Remembrance because we need to accurately represent what has come before. It’s easy to misremember—either back to some unadulterated “good old days” or, equally pernicious, some grim “bad old days.” Instead, remembrance is about acknowledging the wavering circumstances of our lives, but in the context of a God who wavers never.

Revelation because once we remember rightly our job is to “Declare his glory among the nations, his marvelous deeds among all the people” (1 Chron 16:24). It is not enough to privately acknowledge God’s good work—we are called to share that knowledge as deeply and as widely as we can.

Already this week, I’ve been reminded again by my colleagues here at The Twelve of the rich history of Perspectives and of The Twelve. Like Scott, I’ve thought back to joyful editorial board meetings (yes, some board meetings can be joyful!) and now long-treasured friendships.
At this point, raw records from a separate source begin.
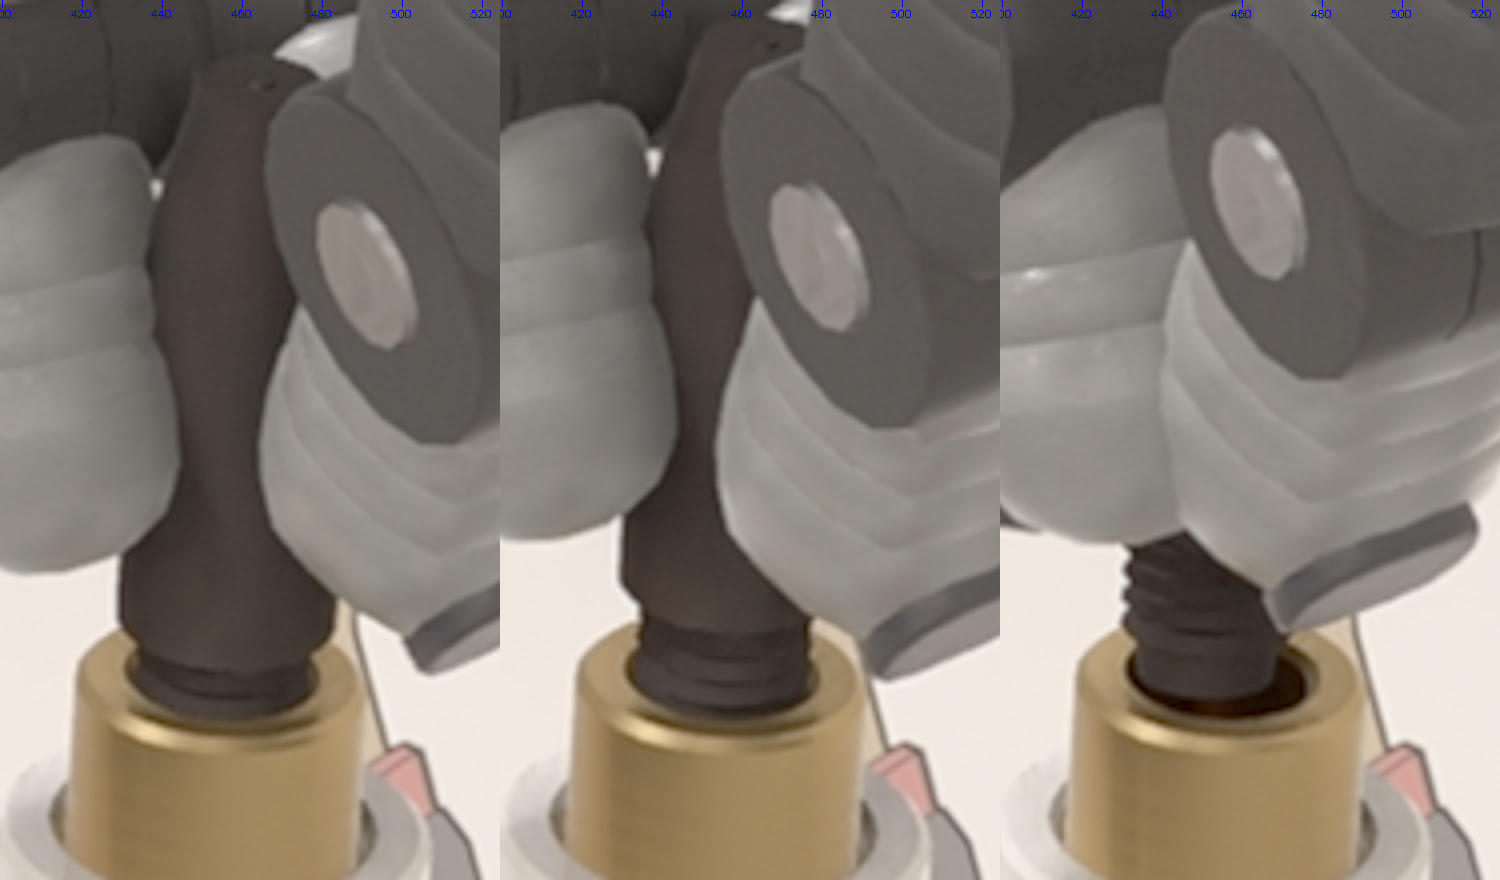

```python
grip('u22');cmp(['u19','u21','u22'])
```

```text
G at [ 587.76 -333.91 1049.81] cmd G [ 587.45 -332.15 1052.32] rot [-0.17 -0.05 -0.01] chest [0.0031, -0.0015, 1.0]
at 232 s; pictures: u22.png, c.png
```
I’ve reflected on the great gift of the different viewpoints to which I’ve been exposed by writers on The Twelve who I don’t know personallyAnd I’ve been appreciative all over again for the ways the writing and intellectually wrestling here on so many different subjects have challenged and sharpened my own thinking and have encouraged a profounder Reformed engagement with culture.  I feel humbled to be able to share my own thoughts in this space.

I’m grateful too for all the folks (read: yourself, reader!)  who take time to read and respond to our work. That’s an incredible gift, too.  We’d love it if you might also be able to support us by clicking on the little button below. We’re really lean, but websites do cost dollars. We know it takes all of us to remember and reveal. Thanks for helping us do that, in any way you can.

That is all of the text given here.